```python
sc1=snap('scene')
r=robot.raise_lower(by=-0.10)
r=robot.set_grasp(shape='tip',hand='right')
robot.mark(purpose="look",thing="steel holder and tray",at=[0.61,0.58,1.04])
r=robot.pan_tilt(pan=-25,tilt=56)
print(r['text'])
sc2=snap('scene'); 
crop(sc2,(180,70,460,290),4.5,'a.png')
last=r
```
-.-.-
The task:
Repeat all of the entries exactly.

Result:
```python
sc1=snap('scene')
r=robot.raise_lower(by=-0.10)
r=robot.set_grasp(shape='tip',hand='right')
robot.mark(purpose="look",thing="steel holder and tray",at=[0.61,0.58,1.04])
r=robot.pan_tilt(pan=-25,tilt=56)
print(r['text'])
sc2=snap('scene'); 
crop(sc2,(180,70,460,290),4.5,'a.png')
last=r
```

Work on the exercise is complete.